This is not true in general, and really is only true for a point mass, as by definition all of its mass is located at a single point. For an extended body or a system of particles the center of mass is not where all of the mass is present. For example, not all of your mass is located at a single point; it is located all throughout your body.

Why can't we think like this 'When the semicircular is streched and made to a straight wire the COM will be at the centre right? 'But COM of semicircular wire is 2R/3.14 ,from the centre. If we think in real life the COM of semicircular wire is in air? What?? can anyone please explain it to me ?

Yes, at first it is odd to think about the center of mass not being located where any mass is, but it follows directly from the definition of center of mass.

The center of mass of a system is just a weighted average of the position of the masses in the system, where the weights are the masses of each part of the system. For a discrete set of $N$ point masses, we have

$$\mathbf r_\text{COM}=\frac{\sum_{i=1}^Nm_i\mathbf r_i}{\sum_{i=1}^Nm_i}$$

and for a continuous mass distribution with density function $\rho(\mathbf r)$ we have

$$\mathbf r_\text{COM}=\frac{\int \mathbf r\,\text dm}{\int\,\text dm}=\frac{\int \mathbf r\rho(\mathbf r)\,\text dV}{\int\rho(\mathbf r)\,\text dV}$$

As an analogy, the reason the center of mass of a system can be outside of the body is the same reason why the average of a set of numbers does not need to be in the set of numbers. For example, the average of the set $\{1,2,2,4\}$ is $2.25$, which is not in the set. The average position of the mass of the system does not need to be the position where mass is actually located.

As a much simpler example, imagine two identical point masses separated by a distance $d$. The weighted average of the position of these masses will be found a distance $d/2$ from each mass on the geometric line joining them. Of course there is no mass here, but the weighted average of the position of the particles is located here.

From comments:

Classical Physics is about the things that we see in our daily life with our naked eyes. But this case it is something we have to believe and which don't make sense when we really see a semicircular wire in real life

You can definitely "see the center of mass" even if it is not located within the body. For example, take your rigid semicircle wire and throw it through the air so that it spins around while doing so. Even though various parts of the wire will be moving around, if you were to track the center of mass location of the wire you would find it follows a smooth parabolic shape, consistent with Newton's second law for extended rigid bodies.
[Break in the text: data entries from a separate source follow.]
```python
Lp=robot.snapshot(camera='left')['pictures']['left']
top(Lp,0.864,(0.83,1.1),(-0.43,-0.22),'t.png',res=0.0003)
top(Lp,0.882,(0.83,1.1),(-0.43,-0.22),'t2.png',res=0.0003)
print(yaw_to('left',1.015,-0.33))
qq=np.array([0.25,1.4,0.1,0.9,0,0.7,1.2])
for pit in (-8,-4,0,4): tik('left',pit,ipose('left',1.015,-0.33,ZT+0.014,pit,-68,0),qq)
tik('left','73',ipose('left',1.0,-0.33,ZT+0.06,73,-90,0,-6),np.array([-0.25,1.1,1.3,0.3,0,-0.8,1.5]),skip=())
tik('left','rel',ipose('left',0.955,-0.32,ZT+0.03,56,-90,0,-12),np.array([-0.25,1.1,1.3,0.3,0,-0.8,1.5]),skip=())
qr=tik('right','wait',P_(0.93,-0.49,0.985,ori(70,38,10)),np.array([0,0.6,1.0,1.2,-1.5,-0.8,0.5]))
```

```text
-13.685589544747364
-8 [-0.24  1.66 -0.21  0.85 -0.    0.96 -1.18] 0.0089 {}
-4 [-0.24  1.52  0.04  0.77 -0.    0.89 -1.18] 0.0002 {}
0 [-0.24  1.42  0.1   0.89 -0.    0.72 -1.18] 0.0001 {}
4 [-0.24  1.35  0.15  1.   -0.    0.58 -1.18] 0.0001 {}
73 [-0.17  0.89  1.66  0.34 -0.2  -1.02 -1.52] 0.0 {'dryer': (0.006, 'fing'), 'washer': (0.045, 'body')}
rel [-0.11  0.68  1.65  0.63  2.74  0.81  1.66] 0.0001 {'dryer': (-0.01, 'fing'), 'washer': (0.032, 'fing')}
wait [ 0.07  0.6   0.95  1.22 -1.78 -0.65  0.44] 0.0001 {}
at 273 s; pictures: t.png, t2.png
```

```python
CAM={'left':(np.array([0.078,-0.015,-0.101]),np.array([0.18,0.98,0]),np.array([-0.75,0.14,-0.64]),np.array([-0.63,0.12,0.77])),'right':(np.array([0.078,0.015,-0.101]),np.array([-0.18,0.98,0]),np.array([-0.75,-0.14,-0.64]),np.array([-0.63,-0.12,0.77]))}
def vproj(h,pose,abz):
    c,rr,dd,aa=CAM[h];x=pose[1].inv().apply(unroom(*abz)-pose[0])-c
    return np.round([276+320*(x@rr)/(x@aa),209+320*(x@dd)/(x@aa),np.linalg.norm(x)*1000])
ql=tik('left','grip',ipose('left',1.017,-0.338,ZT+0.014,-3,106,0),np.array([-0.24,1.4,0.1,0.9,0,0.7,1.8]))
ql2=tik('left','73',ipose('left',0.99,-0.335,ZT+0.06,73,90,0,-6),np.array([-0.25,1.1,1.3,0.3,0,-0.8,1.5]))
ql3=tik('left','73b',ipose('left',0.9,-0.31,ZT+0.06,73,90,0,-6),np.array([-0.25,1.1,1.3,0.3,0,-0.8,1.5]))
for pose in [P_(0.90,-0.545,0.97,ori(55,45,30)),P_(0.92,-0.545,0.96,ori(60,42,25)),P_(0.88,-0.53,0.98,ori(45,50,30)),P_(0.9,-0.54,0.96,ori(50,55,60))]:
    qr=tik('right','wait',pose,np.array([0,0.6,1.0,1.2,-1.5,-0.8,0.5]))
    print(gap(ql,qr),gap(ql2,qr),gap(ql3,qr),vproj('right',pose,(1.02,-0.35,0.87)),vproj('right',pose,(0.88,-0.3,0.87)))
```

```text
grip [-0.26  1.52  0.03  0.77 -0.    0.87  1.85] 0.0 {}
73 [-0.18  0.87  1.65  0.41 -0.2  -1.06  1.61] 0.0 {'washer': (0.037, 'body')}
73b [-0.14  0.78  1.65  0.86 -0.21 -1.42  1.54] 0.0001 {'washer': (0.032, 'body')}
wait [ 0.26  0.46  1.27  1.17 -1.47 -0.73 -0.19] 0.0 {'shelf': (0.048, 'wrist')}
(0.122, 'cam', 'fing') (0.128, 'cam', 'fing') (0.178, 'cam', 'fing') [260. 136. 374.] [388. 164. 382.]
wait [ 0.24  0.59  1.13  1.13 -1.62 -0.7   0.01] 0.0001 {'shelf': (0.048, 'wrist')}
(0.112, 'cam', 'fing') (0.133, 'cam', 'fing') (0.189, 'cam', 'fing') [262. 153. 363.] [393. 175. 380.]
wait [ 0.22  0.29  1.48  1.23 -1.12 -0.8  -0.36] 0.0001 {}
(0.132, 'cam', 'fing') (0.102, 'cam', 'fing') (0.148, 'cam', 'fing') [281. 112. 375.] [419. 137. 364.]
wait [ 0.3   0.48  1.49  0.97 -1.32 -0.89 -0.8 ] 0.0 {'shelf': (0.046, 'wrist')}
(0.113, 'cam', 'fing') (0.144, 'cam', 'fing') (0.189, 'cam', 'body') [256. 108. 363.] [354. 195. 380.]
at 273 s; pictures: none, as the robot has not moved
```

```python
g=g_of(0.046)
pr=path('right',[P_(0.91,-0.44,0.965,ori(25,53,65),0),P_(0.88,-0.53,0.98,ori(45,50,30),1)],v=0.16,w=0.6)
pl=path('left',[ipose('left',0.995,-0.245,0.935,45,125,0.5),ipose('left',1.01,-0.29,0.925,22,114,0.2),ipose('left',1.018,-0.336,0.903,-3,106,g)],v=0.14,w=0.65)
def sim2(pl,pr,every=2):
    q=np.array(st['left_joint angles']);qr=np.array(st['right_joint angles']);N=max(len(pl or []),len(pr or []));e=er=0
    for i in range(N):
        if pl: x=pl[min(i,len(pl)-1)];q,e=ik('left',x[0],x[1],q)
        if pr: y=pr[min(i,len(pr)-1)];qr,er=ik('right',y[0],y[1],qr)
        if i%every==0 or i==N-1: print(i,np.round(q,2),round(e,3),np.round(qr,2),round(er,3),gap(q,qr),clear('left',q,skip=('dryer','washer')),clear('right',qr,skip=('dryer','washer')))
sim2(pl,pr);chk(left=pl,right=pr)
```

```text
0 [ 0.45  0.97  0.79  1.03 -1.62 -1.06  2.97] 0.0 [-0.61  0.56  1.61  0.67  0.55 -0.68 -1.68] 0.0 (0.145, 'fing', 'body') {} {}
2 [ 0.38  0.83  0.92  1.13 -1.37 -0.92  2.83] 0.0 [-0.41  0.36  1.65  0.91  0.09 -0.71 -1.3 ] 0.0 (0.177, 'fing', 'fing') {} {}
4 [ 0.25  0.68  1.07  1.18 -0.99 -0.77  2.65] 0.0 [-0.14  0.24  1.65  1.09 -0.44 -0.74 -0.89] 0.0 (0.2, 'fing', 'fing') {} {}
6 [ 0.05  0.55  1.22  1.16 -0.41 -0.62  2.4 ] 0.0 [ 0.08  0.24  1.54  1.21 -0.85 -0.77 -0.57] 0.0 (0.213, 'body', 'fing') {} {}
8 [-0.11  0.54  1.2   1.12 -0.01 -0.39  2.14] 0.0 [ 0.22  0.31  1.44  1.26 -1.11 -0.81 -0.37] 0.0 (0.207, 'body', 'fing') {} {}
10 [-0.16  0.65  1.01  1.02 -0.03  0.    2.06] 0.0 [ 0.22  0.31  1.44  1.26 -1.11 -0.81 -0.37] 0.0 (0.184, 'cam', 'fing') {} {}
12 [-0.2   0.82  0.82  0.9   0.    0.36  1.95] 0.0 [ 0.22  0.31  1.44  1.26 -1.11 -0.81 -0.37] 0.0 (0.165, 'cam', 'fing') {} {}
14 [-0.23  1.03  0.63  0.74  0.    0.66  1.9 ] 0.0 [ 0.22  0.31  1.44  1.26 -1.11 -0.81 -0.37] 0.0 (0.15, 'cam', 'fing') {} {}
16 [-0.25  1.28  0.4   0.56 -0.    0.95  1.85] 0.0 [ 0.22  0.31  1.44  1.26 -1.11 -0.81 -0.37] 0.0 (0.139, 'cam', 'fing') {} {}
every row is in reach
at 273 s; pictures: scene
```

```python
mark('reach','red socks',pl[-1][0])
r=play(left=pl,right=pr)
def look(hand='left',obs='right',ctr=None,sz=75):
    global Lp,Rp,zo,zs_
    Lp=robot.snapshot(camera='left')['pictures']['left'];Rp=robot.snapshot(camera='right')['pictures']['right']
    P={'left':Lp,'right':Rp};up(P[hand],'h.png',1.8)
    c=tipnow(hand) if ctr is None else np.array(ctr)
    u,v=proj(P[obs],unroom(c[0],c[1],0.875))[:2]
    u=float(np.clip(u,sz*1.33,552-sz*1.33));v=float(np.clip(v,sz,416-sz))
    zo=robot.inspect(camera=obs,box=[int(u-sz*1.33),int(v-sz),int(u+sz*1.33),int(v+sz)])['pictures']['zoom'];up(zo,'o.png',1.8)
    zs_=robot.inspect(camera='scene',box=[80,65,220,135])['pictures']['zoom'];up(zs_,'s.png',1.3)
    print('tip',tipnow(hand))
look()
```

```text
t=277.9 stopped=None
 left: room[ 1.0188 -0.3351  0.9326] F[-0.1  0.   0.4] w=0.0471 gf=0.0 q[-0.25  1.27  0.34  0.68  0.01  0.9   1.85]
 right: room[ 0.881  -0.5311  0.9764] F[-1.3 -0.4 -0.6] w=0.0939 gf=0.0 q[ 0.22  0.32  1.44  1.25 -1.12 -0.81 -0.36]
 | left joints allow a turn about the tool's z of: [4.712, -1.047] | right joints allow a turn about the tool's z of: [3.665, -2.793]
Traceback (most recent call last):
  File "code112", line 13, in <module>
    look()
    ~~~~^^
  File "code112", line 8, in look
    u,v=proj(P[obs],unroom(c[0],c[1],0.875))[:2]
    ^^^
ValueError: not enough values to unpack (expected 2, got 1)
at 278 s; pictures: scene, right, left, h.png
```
This is getting somewhat philosophical, but one could make the same argument about velocity vectors. It's not like when we move around there are actual arrows pointing in the direction of our motion, yet we still talk about velocity vectors, and they are useful in explaining the world around us. In the same way, even though the center of mass is not an actual physical thing, it is a useful concept that can describe a lot of physical phenomena. If you think that this isn't sufficient to be considered as "real", then that's fine. The physics and the universe don't really care how to interpret their behaviors.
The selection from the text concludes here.